Breast Cancer Journey

がんになりたい人なんて、誰もいません。
それでも、この予期せぬ出来事が私に教えてくれたことがあります。

自分の人生の主役は、自分自身だということ。
そして、今日をどう生きるかは、自分で選べるということ。

私は以前、人の目を気にし、周囲に合わせることのほうが安心だと思っていました。
しかし、今は違います。

2026年の私の毎日は、がんになる前よりも、深く、濃く、鮮やかです。

人生は長さではなく、どう生きるか。
その選択にこそ、力があると知りました。

The Moment of Diagnosis

診断という現実


3年前、胸のかゆみや乳輪の変化に気づきながらも、「よくあることかもしれない」と思い、普段通りの生活を送っていました。

しかし2年前、SNSで目にした乳がんのサインの記事をきっかけに検査を受け、告げられたのは乳がんステージ4という結果でした。キャリアも人生もこれからという時期に、私の世界は一瞬で変わりました。

治療は抗がん剤ではなく、分子標的薬とホルモン療法から始まりました。

女性ホルモンを抑える治療により、妊娠ができないことや更年期症状などの副作用も伴います。
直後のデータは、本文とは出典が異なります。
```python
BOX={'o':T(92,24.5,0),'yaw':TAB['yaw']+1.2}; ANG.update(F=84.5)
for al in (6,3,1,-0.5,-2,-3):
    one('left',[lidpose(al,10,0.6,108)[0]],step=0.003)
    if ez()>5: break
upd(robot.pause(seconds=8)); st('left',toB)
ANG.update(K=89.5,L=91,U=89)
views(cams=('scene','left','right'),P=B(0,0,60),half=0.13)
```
薬は耐性が生じるたびに切り替わり、現在は最後のホルモン療法を続けています。

Navigating Treatment

治療と向き合う日々


治療は、身体だけでなく、心とも向き合う時間でした。

海外ではがんについて職場でもオープンに話されることが多い一方、日本では隠されがちで、私自身も患者同士のつながりや情報交換の場が少なく、孤独を感じて過ごしてきました。
この経験は個人的な出来事であると同時に、日本社会の在り方を映していると感じています。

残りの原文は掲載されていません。